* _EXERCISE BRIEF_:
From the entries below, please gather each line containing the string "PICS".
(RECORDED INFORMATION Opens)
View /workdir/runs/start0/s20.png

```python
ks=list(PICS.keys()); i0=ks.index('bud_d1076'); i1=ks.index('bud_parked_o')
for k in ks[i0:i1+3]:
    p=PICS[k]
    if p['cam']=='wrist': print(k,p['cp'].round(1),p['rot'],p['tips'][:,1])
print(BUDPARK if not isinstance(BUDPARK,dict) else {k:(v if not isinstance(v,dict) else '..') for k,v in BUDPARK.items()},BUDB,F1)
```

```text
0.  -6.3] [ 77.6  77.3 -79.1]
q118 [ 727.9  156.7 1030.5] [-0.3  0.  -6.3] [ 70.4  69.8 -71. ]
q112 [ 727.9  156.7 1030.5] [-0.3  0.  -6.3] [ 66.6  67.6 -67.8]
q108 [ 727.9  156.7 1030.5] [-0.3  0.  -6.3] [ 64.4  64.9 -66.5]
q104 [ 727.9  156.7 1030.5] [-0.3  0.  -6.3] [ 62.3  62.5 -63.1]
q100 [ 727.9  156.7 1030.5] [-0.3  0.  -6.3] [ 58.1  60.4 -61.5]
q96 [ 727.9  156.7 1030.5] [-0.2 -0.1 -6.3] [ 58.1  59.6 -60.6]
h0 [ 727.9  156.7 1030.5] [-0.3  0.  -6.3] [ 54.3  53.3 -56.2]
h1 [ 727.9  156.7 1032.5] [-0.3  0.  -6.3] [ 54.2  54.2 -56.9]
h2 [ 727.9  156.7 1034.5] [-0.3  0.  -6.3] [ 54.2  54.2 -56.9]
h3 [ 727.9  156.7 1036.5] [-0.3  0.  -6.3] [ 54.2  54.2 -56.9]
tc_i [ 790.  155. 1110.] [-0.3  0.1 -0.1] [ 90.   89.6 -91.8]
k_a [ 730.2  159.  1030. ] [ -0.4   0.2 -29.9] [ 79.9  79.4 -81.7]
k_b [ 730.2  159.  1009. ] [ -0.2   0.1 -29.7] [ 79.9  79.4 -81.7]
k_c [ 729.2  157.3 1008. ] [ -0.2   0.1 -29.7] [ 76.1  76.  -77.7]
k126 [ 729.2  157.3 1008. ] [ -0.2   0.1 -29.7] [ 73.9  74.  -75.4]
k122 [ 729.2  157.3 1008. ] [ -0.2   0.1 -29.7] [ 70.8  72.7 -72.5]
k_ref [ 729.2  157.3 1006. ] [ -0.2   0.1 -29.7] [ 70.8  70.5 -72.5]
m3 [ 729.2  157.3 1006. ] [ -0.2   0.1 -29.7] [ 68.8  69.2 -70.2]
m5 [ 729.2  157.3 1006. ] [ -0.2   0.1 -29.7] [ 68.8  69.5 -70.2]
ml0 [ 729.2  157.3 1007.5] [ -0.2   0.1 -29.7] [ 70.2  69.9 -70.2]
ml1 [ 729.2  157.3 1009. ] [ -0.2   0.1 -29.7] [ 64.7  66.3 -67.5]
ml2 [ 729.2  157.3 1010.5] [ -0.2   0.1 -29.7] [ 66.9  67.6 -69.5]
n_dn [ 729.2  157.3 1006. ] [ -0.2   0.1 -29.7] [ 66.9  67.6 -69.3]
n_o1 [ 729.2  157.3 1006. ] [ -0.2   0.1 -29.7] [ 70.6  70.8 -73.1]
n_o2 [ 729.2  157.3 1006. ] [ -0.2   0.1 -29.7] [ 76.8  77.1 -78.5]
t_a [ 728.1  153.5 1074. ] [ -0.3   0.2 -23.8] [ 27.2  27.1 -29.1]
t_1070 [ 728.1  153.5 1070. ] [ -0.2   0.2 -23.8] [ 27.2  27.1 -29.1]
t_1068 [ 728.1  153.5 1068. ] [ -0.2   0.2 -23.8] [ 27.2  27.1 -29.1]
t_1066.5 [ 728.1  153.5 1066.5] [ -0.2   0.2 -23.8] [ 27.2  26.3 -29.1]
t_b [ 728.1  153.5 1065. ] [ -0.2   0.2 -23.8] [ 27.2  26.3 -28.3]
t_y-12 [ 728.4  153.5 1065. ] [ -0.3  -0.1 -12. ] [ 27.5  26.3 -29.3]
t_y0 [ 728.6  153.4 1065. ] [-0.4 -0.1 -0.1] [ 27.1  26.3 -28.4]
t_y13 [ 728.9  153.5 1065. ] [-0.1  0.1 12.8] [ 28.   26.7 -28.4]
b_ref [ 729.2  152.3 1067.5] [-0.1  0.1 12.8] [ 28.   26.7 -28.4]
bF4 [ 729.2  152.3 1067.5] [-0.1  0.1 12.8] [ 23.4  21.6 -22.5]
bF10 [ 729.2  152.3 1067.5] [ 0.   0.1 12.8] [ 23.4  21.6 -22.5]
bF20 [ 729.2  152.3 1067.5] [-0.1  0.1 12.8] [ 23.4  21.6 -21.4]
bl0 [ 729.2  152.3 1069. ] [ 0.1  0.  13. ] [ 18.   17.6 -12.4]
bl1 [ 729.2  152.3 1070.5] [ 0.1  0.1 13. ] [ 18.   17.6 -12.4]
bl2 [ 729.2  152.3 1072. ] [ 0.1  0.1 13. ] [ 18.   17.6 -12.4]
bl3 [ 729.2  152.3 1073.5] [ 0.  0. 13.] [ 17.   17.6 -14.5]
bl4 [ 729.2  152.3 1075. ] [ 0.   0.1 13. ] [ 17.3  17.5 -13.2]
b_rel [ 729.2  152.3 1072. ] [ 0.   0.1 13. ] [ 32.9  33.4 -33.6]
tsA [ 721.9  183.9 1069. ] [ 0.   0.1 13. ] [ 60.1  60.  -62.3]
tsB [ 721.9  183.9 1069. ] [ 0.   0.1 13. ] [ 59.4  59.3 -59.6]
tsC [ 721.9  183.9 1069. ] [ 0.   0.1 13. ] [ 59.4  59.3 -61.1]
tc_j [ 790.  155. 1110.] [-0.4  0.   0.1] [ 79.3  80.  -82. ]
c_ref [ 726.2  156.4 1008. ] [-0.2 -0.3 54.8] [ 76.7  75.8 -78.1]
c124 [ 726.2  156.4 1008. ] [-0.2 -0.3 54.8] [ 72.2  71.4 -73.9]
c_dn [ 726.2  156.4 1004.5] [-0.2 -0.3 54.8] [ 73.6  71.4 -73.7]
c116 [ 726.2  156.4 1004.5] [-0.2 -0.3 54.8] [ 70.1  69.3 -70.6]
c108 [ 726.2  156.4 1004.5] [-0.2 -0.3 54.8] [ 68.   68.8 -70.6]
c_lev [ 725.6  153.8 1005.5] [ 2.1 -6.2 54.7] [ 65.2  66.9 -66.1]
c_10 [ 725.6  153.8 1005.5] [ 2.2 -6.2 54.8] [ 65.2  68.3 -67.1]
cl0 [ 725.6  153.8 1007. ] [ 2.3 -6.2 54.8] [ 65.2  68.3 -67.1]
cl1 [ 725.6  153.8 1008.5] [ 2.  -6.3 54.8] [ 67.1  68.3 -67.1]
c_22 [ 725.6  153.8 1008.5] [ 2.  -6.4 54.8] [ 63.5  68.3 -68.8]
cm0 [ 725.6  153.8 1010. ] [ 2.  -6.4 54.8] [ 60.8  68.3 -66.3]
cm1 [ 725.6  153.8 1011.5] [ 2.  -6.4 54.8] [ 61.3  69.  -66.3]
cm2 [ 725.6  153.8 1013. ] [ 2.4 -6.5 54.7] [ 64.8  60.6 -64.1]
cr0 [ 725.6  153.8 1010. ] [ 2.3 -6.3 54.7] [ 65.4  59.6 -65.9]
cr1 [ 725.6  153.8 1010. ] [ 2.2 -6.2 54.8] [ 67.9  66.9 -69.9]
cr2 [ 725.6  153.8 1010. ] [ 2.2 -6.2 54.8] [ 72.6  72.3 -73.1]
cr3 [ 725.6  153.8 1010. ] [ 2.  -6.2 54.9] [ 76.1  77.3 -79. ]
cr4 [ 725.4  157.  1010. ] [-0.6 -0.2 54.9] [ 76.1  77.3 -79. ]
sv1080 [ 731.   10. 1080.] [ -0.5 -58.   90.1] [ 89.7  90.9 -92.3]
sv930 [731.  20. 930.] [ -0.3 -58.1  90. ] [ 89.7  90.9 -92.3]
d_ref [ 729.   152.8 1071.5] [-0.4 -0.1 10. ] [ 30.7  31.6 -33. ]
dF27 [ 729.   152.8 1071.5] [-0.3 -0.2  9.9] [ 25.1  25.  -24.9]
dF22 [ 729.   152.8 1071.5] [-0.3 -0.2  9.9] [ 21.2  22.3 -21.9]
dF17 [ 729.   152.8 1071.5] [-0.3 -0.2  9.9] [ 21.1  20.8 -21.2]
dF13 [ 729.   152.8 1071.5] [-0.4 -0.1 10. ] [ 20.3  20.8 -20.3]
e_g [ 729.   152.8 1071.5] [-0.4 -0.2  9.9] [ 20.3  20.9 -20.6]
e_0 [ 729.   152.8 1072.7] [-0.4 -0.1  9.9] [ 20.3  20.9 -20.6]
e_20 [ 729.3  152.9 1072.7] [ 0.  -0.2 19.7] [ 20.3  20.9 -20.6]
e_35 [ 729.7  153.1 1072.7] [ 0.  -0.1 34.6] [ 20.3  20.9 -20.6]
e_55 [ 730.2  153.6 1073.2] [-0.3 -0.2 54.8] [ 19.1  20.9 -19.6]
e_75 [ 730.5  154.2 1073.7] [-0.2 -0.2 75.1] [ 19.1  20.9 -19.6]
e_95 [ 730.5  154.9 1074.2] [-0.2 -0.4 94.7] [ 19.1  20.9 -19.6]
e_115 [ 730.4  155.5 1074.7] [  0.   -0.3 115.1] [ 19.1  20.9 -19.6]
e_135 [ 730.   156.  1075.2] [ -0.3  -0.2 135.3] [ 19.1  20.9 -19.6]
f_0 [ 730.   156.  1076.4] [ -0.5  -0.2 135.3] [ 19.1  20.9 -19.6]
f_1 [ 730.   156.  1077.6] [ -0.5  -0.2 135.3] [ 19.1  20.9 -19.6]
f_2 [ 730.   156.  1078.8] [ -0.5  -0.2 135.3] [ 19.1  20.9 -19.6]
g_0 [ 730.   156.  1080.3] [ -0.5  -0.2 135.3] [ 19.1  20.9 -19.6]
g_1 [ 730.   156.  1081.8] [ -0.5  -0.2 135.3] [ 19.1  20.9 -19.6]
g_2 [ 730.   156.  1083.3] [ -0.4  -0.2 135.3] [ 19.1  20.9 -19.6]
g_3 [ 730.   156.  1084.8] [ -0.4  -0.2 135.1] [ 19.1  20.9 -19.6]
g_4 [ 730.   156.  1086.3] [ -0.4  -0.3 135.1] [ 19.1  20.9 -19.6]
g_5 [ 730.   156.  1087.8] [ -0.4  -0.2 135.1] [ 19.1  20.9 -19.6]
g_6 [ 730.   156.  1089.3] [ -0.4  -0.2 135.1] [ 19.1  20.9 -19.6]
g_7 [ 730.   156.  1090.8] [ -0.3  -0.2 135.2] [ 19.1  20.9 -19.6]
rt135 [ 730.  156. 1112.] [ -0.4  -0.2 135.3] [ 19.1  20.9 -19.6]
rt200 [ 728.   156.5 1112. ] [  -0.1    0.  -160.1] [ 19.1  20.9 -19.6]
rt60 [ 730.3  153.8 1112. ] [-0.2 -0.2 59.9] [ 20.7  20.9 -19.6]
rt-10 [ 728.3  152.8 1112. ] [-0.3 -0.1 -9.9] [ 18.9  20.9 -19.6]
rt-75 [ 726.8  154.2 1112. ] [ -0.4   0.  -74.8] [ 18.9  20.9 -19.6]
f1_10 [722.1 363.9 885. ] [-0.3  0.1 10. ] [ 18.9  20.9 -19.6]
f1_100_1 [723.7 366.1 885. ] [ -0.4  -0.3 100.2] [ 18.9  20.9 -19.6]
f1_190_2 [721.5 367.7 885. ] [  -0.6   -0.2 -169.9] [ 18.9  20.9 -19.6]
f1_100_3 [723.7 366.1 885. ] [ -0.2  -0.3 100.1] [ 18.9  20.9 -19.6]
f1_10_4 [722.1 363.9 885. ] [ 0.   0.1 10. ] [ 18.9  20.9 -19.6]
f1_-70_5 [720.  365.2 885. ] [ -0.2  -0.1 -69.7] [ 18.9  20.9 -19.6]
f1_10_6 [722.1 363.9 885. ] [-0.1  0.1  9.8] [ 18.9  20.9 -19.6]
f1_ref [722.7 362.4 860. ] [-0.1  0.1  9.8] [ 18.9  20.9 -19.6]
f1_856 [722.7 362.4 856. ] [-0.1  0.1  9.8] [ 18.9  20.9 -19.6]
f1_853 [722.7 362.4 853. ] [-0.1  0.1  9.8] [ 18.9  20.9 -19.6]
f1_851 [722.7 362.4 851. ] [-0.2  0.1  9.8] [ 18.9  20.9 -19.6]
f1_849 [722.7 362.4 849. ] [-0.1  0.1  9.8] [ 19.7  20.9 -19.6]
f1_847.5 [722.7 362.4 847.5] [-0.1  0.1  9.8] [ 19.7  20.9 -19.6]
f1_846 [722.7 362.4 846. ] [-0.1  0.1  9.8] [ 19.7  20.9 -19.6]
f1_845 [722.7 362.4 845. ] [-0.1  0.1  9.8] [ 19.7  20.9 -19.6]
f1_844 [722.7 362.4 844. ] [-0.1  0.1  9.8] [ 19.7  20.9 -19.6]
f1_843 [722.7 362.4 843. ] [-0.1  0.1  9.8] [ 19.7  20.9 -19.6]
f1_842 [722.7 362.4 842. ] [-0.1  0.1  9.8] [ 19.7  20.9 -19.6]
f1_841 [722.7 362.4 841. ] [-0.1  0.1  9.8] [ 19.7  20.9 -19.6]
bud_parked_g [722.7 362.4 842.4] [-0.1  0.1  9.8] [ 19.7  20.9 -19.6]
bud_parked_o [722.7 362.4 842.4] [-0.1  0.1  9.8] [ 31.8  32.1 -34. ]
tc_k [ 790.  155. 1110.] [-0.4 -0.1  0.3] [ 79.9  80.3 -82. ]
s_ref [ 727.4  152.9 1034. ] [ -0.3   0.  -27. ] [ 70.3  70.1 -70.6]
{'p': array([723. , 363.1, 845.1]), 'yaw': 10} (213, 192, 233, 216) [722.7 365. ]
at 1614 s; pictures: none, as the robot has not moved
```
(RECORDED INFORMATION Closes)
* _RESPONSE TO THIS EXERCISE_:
ks=list(PICS.keys()); i0=ks.index('bud_d1076'); i1=ks.index('bud_parked_o')
    p=PICS[k]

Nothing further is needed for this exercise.